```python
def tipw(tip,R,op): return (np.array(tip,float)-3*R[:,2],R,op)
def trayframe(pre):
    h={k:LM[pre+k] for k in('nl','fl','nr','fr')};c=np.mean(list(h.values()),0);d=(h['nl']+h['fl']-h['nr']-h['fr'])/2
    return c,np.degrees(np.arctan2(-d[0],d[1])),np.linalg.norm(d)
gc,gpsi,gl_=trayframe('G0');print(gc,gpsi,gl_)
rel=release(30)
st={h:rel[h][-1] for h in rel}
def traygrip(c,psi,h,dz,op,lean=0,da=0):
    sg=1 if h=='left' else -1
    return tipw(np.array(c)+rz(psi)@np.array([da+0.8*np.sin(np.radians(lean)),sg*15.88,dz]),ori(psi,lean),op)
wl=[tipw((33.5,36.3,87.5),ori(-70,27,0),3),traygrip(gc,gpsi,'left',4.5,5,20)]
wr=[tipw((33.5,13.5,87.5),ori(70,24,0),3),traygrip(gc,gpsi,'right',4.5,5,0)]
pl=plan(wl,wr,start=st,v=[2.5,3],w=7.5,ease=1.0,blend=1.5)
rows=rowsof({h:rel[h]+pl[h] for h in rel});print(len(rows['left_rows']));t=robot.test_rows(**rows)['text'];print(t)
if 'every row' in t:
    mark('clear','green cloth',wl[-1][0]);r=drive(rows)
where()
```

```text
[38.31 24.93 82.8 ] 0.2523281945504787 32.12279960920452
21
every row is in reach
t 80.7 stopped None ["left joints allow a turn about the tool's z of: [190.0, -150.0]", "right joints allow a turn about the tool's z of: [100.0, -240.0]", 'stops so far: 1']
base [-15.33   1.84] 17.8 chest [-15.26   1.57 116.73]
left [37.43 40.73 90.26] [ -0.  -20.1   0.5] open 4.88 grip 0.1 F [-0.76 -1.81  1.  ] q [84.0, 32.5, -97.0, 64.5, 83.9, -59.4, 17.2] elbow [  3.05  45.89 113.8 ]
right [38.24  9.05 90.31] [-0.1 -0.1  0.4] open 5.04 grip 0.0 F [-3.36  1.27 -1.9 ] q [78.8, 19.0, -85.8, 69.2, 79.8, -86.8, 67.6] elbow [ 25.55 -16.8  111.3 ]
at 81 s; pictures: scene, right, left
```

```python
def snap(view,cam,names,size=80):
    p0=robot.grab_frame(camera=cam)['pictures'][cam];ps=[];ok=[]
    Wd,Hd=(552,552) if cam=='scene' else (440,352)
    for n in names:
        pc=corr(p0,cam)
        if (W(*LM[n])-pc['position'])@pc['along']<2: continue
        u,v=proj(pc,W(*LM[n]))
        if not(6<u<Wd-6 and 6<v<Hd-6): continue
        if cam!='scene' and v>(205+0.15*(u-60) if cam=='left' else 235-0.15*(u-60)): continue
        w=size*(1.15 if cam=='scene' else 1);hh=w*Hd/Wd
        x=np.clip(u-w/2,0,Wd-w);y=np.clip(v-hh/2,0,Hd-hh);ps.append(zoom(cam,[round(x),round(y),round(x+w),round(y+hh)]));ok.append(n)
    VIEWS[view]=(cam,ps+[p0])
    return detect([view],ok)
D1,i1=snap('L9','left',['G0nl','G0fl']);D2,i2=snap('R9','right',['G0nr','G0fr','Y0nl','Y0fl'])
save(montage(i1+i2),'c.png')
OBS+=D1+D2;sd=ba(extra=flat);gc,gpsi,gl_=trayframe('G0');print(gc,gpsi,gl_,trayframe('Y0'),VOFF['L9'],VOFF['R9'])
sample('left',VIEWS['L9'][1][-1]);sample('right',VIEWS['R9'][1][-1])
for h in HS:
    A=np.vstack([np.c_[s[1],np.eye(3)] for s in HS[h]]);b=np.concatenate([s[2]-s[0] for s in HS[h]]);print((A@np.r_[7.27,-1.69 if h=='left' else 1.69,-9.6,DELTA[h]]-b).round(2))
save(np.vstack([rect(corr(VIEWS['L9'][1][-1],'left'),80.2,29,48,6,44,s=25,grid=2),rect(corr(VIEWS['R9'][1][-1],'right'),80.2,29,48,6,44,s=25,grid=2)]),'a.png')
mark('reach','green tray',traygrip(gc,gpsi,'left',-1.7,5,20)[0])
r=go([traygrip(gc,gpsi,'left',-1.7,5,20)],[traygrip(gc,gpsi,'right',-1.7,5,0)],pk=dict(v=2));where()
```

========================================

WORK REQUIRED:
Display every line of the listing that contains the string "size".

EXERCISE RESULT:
def snap(view,cam,names,size=80):
        w=size*(1.15 if cam=='scene' else 1);hh=w*Hd/Wd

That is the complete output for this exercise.